We had much the same experience of the viva – expecting it to be some kind of nightmare torture chamber interrogation, and in fact it was just a really pleasant interval getting to talk about the thing you’ve been obsessing over for the last 4 years. (And we’d both gone over it and come up with long lists of errors and ‘problems’, almost none of which the examiners even mentioned…)

And then the slight feeling of anticlimax. The emptiness, the emptiness… which will, of course, have to be filled with copious amounts of Indian food and alcoholic liquid.


Can’t believe I missed this story

Forged documents planted in The National Archives. And an interesting post and subsequent discussion here.

From a very new blog by a grad student, History.


A political digression

Our Great Leader says that 9/11 was a wake-up call, but that much of the world subsequently turned over and went back to sleep.

As opposed to leaping out of bed, getting on a borrowed horse and galloping off in the wrong direction.


Why bother?

I had a problem with accessing some of a certain (big, famous) publisher’s ejournals via one of the university’s main providers. So (as I was invited to do on the error page that I got instead of the article I wanted to read…), I emailed the publisher explaining in some detail what the problem was.

I get an email back in which it is quite obvious that the person writing it simply has not read what I wrote. And/or hasn’t got a clue.

Now, shall I a) email again and try not to be rude; b) email UWA Information Services; c) email the provider; or d) not bother to do anything? (I can pick up the article when I next go on campus. But I wanted to read it now, dammit. And I don’t know when I’ll next be on campus.)


Obsolescence will get you too

… one day a grad student will paw through a pile of books in a used book store, looking through the collection of stuff that I will have spent my entire life gathering together, and he will think: What an amazing pile of old obsolete scholarship.

Chris Bray, somewhere in Georgia


Greatest Philosopher

It’s official: Karl Marx is The Man.

That should cause a mildly entertaining ruckus over at Crooked Timber.

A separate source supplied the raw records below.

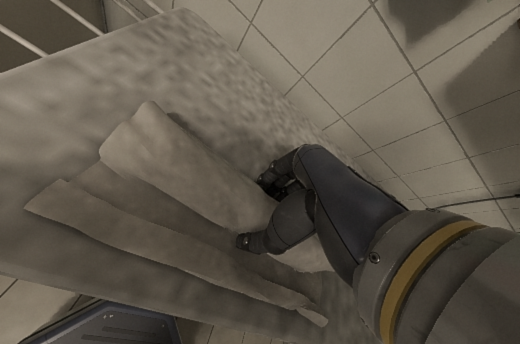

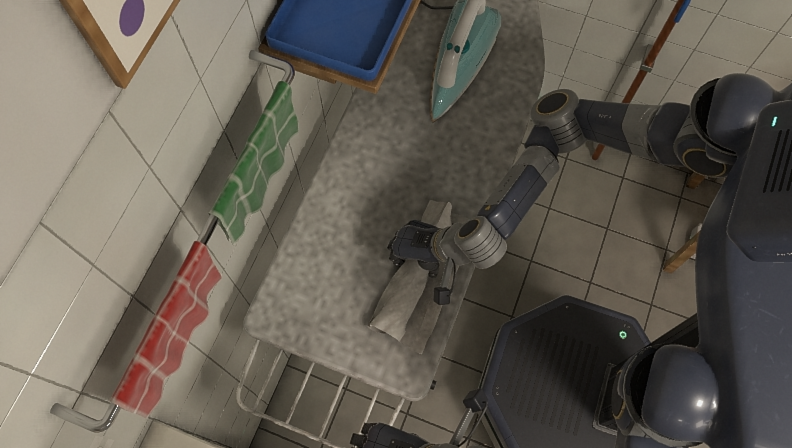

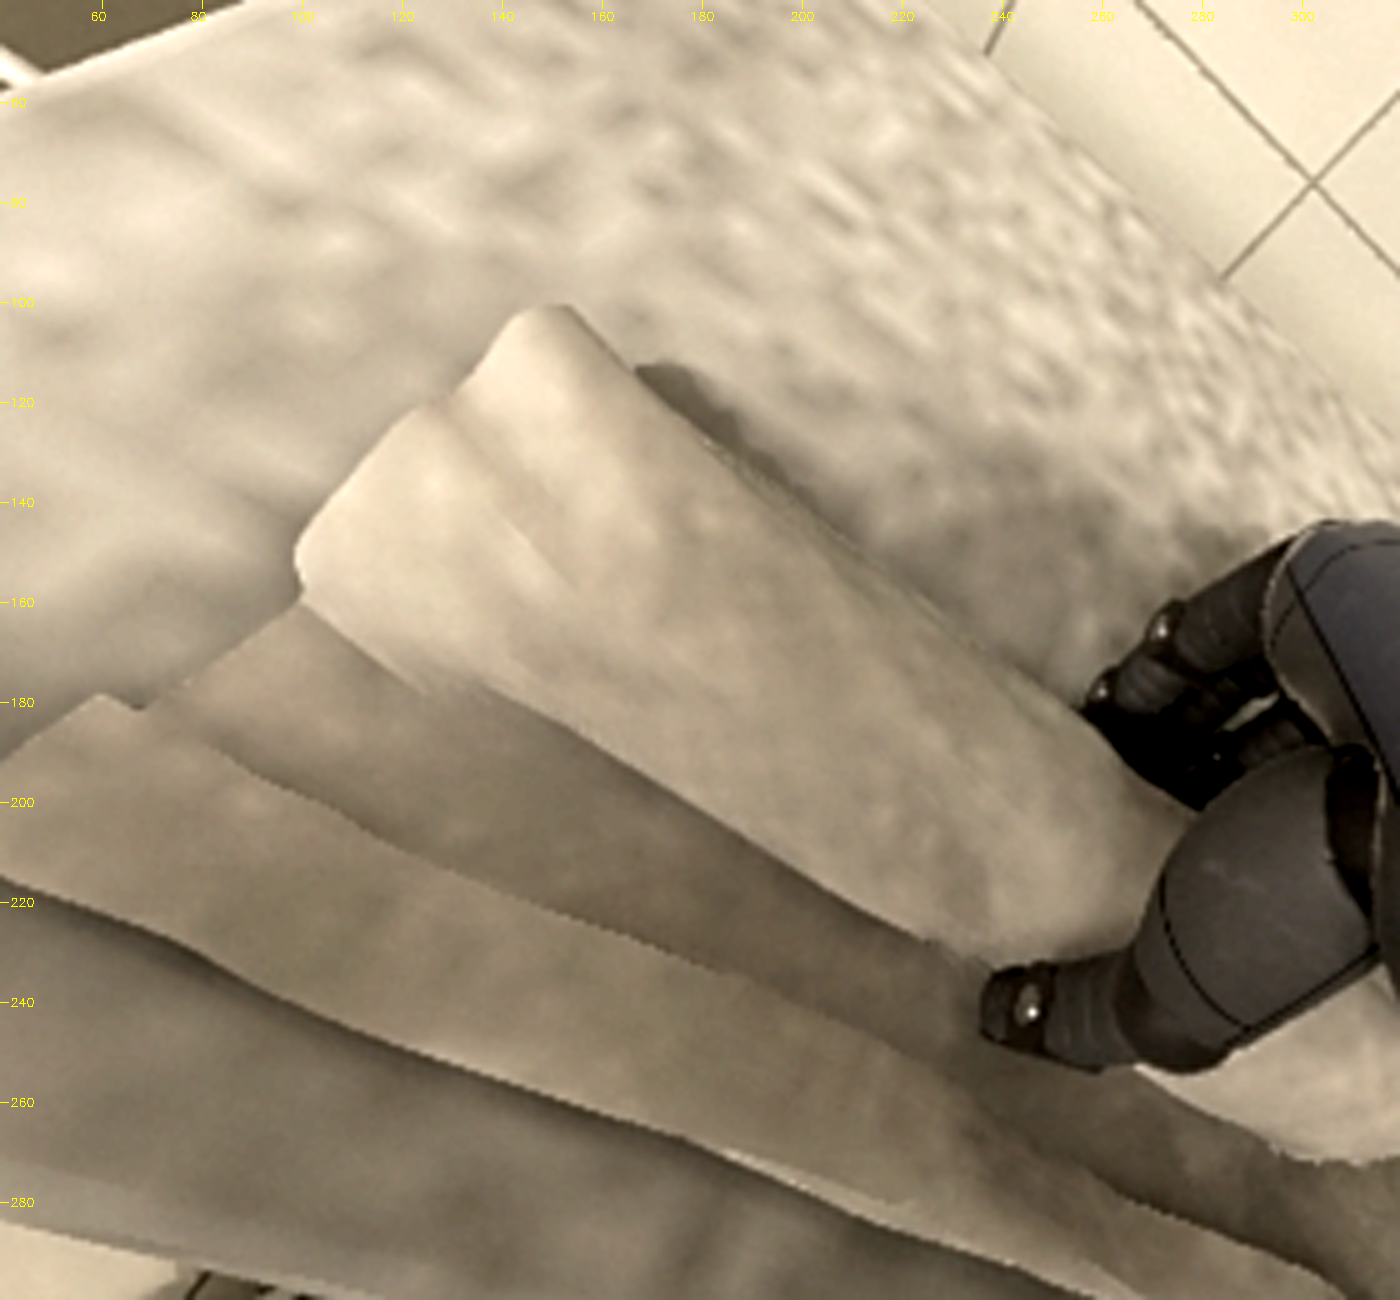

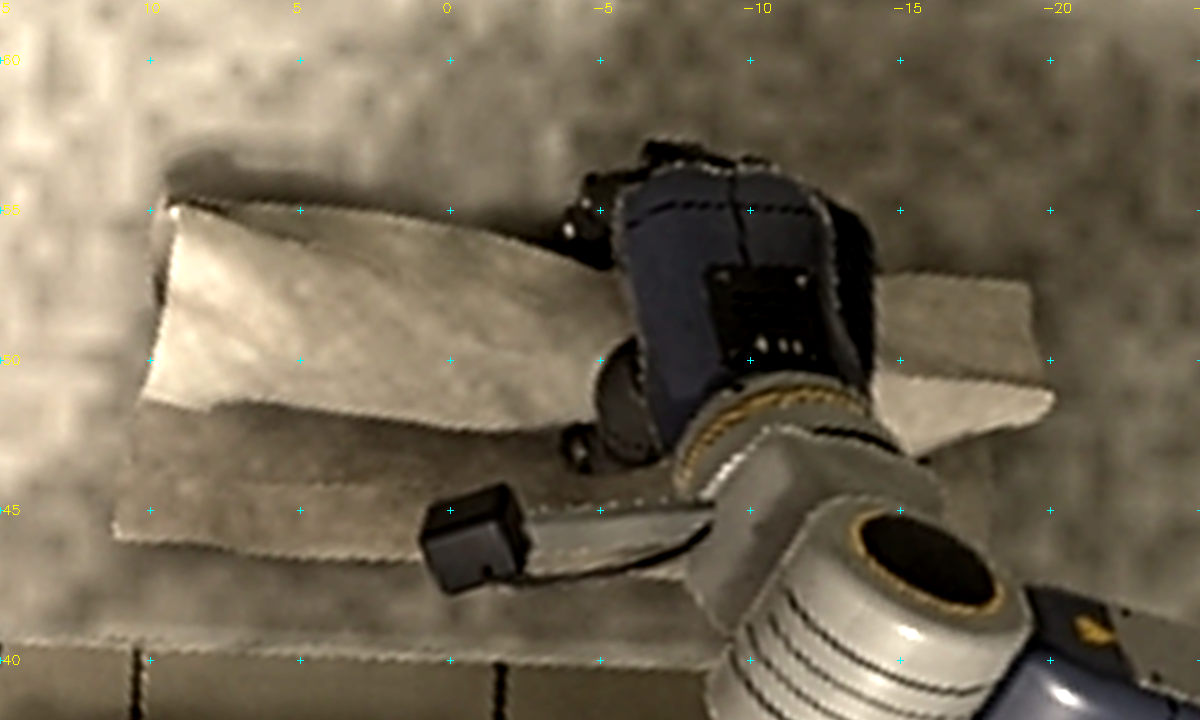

National Rail Enquiries strikes again

It alleged that I couldn’t go by train from Aberystwyth to Oxford.

I’ve encountered this ‘quirk’ of the system before. It seems to have great difficulty with the concept of travelling from Aber to Birmingham and then changing onto the service that goes to Reading. So, as usual, I’ll have to ask the stupid search engine to search for two separate journeys. (Well, I end up doing that sort of thing a lot anyway, largely because it is such an unbelievably stupid search engine.)

For chrissakes, it’s not as though I’m asking for something complicated. I want to go from Aberystwyth to Oxford. It’s simple. There are railway stations in both places. A train leaves Aberystwyth at 7.30. I can do it with a single change of train. It takes less than 5 hours. But the ‘system’ said this journey does not exist.

….

OK, 15 minutes ago, it told me that the 7.30 journey didn’t exist, and I was so annoyed I wrote a longer version of the rant above. And now, on trying again, it is, in fact, there.

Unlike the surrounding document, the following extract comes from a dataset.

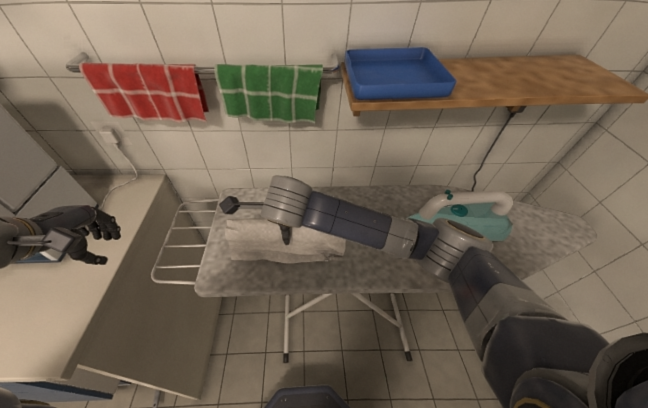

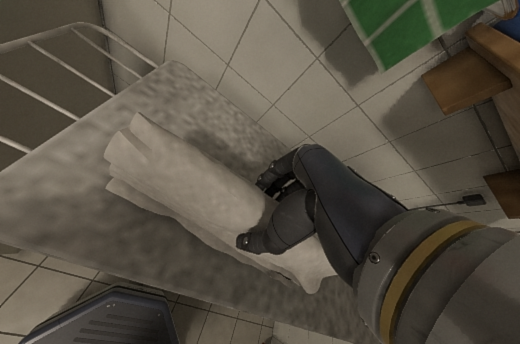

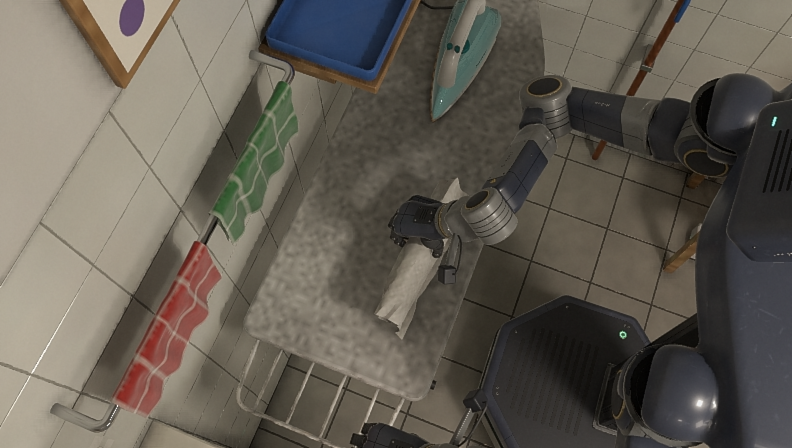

But it’s completely arbitrary. I do this search: Aberystwyth-Oxford (no restriction on changes or connections), weekday, departing at 7am.

First time, it gives me a single choice, departing at 17.35. (Note: there are trains out of Aber every 2 hours from 5am onwards on weekdays. And the trains from Brum to Oxford run twice an hour.)

Run it again, identical search: two choices, 7.30 (hurrah! at last!) or 9.25

Try it a third time? Back to the 17.35 option again.

(If I try a couple more times, I can probably get the ‘non-existent journey’ option at some point too. But I do have better things to do. I swear that I did get that screen first time out, though.)

Perfectly bizarre.

And they wonder why people don’t want to use public transport…

PS: do you think the trains are likely to be any better by 2012? (Groan. And I really wanted to see that insufferable smug git Seb Coe choking back the tears, too.)